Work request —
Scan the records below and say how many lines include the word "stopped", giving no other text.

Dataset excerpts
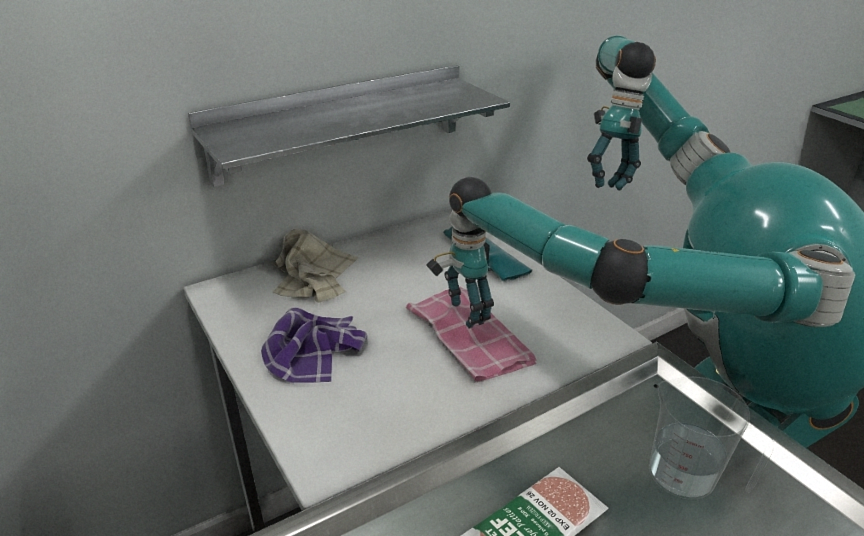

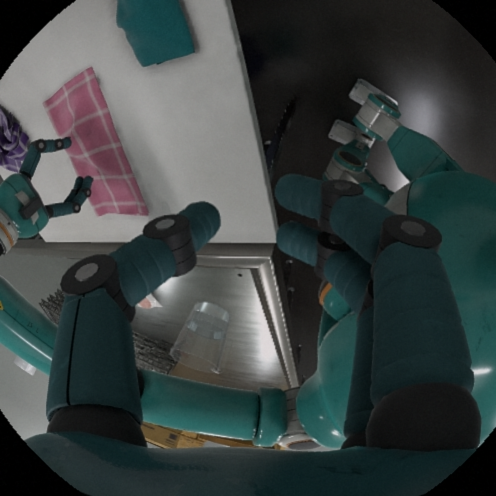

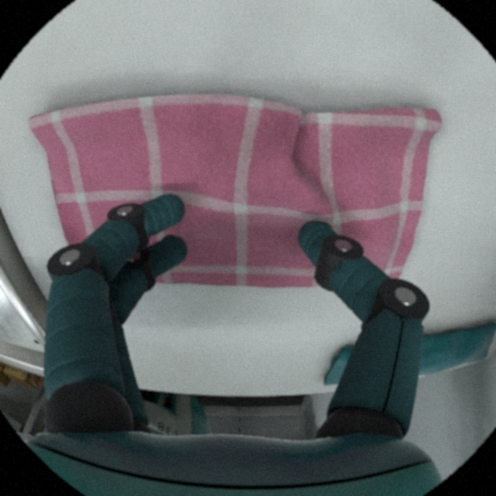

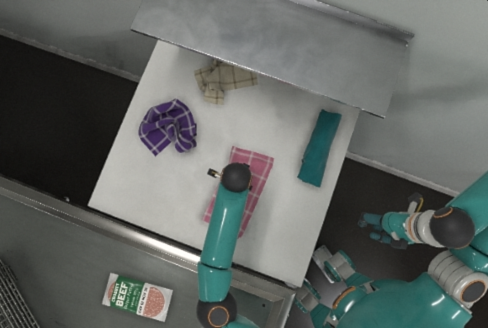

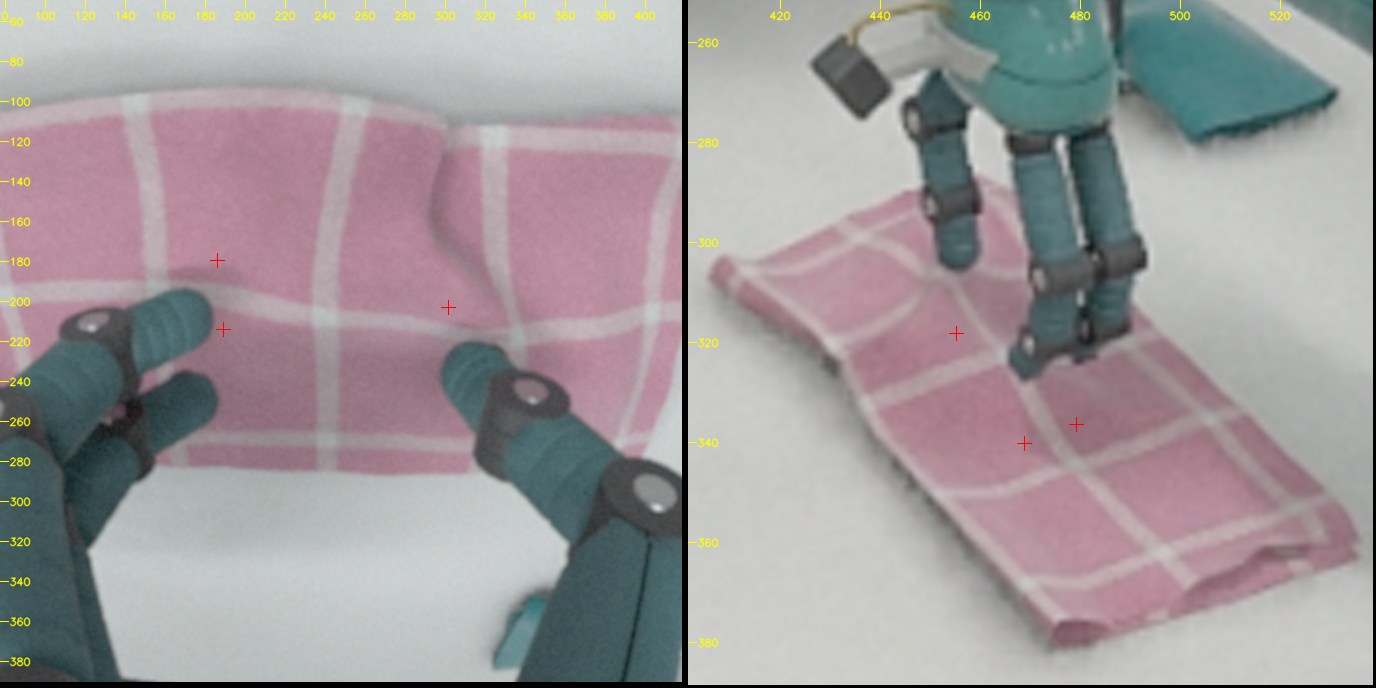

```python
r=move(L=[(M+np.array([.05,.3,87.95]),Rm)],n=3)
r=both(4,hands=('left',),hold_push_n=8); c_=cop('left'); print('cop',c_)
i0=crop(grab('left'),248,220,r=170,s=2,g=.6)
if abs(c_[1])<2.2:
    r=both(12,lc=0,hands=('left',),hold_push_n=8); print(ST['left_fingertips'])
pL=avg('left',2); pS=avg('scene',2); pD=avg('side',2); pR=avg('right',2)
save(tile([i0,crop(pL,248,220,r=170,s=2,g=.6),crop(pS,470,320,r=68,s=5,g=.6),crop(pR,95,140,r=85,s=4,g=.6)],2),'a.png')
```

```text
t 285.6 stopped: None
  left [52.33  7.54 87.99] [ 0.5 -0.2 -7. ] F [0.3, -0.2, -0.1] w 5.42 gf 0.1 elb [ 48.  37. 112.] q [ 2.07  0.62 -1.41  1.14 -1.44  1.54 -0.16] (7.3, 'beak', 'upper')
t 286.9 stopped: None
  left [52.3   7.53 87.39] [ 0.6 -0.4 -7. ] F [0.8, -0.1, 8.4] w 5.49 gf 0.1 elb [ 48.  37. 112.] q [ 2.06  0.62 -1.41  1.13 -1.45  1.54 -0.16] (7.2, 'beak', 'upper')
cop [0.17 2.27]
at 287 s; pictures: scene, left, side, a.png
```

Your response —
2